Seed pods

They nestle inside like a hundred
tiny puppies waiting to be born,

snuggled so tight they can hardly
be separated. But my visiting friend

from Canada studied the dried
pods dotting the gangly husks

of formerly green stalks. She,
who understands the nature

of flowers and other growing
things, took home some of

the nickel-sized bundles to
her garden. I imagine her

peeling open the husks to
free the bounding seeds,

letting them burrow their
way into rich northern soil

and set about becoming
hollyhocks. If I let my pods

remain, they will burst as if
on a timer, programmed

to literally spread their seed
like overeager males everywhere.

I have never planted a hollyhock
pod, not one eensy seed,

but they have somehow found
their way to my little plot of soil,

surprising me each spring when
fresh stalks begin to rise like

green pencils. Yesterday I cut
some of the dried stalks

still ornamented with pods and
tossed them into the green bin.

Others I’m leaving so I can
witness the reliable cycle

of growth and aging into
death and resurrection,

a needed a bit of reassurance
that we’re not done yet,

that there’s new life still
to come.

•••

For Sue Reynolds and her marvelous Canadian garden.

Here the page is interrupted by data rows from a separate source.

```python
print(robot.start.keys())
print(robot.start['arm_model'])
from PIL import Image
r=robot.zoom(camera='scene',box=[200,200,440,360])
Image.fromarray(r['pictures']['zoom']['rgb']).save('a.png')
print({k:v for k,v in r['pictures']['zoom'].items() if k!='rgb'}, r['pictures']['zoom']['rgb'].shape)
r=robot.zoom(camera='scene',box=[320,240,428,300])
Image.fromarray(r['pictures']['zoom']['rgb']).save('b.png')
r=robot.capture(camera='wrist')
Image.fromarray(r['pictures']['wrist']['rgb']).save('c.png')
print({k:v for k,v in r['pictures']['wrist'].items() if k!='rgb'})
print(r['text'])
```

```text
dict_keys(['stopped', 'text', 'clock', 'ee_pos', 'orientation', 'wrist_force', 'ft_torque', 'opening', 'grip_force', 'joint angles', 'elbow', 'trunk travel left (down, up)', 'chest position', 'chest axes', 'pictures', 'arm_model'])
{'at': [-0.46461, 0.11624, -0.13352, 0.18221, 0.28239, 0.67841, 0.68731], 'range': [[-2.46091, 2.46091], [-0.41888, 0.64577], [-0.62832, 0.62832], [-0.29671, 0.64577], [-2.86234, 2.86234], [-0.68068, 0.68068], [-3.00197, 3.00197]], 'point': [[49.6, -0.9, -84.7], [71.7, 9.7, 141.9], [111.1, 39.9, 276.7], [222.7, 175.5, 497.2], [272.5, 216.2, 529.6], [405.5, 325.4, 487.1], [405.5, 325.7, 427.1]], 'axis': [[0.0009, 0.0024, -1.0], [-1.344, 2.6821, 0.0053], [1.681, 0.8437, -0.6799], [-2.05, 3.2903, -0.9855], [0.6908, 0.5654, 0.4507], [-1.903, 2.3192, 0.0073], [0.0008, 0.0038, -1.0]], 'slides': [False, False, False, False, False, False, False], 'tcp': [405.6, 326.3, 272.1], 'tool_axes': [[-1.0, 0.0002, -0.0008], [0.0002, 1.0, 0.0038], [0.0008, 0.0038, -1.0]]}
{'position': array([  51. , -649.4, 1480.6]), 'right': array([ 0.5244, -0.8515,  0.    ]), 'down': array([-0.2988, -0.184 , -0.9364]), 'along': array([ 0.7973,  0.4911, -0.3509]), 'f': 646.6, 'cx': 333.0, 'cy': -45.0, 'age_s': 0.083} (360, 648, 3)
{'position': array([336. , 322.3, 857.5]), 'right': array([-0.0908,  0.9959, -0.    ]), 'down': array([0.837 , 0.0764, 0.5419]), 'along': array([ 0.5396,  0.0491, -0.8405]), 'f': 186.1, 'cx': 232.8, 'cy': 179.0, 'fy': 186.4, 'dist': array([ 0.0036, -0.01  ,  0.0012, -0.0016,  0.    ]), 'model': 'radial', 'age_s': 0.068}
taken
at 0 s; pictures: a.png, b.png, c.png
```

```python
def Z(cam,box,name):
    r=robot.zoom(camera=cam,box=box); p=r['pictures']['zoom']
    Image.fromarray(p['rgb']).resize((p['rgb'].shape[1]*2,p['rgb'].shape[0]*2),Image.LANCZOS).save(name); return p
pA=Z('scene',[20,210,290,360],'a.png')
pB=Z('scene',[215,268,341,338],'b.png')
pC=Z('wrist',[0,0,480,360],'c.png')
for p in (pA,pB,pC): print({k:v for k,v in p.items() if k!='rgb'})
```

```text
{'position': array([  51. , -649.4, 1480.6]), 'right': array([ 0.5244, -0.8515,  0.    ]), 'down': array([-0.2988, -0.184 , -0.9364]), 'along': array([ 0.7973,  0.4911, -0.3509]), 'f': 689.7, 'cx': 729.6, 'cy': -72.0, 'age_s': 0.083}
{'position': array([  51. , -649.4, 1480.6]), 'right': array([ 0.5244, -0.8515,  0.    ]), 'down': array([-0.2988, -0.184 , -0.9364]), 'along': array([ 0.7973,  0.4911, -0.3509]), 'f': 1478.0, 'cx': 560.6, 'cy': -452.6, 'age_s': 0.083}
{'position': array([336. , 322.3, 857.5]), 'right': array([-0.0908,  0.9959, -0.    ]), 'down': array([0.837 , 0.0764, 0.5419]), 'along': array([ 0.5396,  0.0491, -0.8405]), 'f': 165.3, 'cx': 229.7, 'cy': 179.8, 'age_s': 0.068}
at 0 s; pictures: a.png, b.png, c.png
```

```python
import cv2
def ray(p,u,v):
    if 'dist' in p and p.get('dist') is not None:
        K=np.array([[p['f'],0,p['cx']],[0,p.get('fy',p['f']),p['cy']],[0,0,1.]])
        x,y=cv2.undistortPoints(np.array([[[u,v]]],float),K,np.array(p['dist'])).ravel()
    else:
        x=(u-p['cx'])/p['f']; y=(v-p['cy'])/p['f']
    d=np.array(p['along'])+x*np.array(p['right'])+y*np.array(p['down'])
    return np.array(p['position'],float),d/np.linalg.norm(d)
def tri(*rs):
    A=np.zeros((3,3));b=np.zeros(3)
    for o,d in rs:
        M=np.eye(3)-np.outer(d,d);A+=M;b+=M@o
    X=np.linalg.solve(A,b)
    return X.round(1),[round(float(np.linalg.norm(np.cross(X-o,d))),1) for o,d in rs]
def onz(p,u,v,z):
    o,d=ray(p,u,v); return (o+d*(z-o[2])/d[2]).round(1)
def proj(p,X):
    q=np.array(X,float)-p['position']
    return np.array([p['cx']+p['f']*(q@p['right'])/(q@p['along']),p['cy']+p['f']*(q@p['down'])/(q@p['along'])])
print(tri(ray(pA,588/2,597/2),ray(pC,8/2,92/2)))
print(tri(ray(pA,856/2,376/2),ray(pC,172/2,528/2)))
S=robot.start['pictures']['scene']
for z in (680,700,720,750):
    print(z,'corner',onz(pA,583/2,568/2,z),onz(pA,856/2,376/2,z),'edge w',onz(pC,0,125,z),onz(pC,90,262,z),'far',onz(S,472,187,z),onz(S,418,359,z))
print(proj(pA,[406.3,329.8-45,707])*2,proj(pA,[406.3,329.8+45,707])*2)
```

Hollyhock seed pods in my back yard / Photo: Jan Haag
Posted in Uncategorized | Leave a comment

Fresh morning

…it is a serious thing
just to be alive
on this fresh morning
in the broken world.

—Mary Oliver

Awakening earlier than you’d like,
somber, sober, shielding your eyes

from the insistent dawn, you
dampen your face and sigh.

Look at this fresh morning
breaking out like a happy rash

into this—yes, unfortunately—
broken world. You have no way

to fix any of it, but you are here,
alive in this moment, and it is

morning again. You woke into it,
a thing both serious and miraculous,

really, when you think about it.
Despite it all, a tiny piece of you

dares to love this broken world,
wants to linger in the great gift of it,

to say thank you, out loud,
to the sun, which has risen again.

Look into the new day,
squinting, if you must, smiling,

if you can. This brilliantly fresh
morning is reaching for you,

and you, lucky human, get to
step out into it.

•••

Mary Oliver excerpt from “Invitation”
in her collection, Red Bird © 2009, Beacon Press

Morning light, Barga, Lucca, Italy / Photo: David Whyte
Posted in Uncategorized | Leave a comment

Peace & Love

Every year on his birthday
Ringo invites his fans
to send peace & love

to the universe,
a concept that’s never
left him,

one that should never
leave us—not out
of optimistic idealism

but because love
really is all there is.
All you need is love,

love me do,
give me love,
give me peace on Earth,

as the Fab 4 sang
right into our
ever-loving hearts.

•••

Happy 85th birthday, Ringo, from fans like me everywhere!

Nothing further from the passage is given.